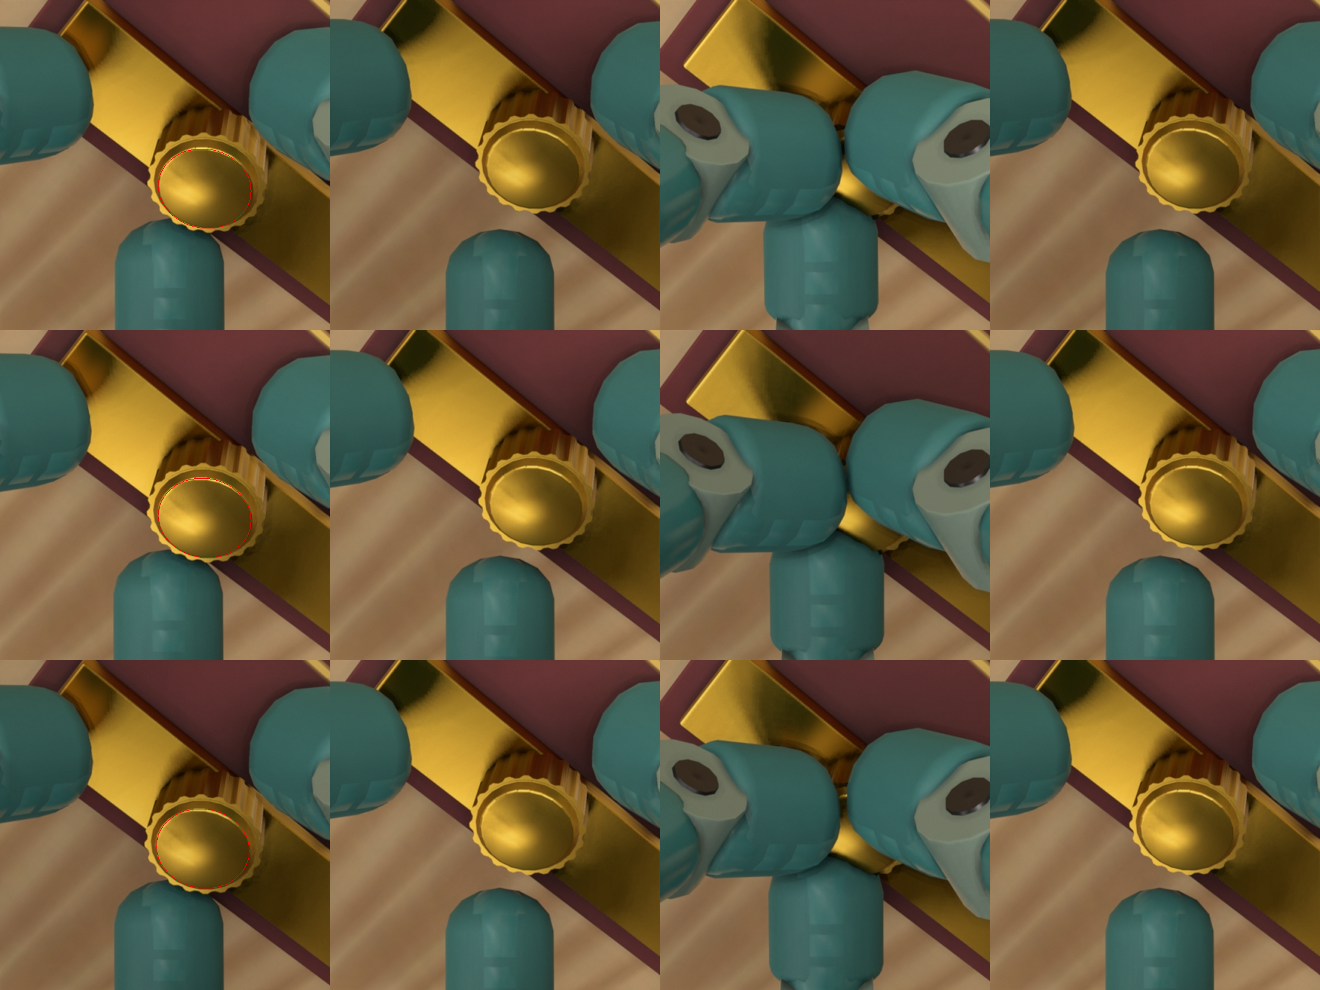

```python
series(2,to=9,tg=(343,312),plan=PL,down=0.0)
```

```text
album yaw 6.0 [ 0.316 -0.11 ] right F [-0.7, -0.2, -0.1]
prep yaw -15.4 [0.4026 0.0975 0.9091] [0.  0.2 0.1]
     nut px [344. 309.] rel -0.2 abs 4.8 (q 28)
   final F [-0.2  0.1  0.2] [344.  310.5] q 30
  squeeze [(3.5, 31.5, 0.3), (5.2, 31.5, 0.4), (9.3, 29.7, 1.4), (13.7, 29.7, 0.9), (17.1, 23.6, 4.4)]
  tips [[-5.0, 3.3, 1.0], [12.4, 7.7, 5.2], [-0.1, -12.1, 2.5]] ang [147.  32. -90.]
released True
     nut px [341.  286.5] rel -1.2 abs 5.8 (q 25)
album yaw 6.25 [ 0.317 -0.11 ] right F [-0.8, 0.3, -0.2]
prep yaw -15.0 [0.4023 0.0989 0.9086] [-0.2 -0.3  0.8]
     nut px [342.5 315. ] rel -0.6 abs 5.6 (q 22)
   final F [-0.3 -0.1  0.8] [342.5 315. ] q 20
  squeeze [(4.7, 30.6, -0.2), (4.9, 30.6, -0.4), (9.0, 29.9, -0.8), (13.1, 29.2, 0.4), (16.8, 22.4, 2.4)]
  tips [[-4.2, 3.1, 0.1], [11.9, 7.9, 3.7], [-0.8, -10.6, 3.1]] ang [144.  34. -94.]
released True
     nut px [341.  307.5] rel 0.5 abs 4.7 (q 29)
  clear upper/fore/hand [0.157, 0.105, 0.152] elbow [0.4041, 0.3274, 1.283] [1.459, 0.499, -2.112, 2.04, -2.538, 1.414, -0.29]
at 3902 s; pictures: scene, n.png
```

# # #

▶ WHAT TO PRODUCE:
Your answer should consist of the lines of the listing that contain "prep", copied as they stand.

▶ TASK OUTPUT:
prep yaw -15.4 [0.4026 0.0975 0.9091] [0.  0.2 0.1]
prep yaw -15.0 [0.4023 0.0989 0.9086] [-0.2 -0.3  0.8]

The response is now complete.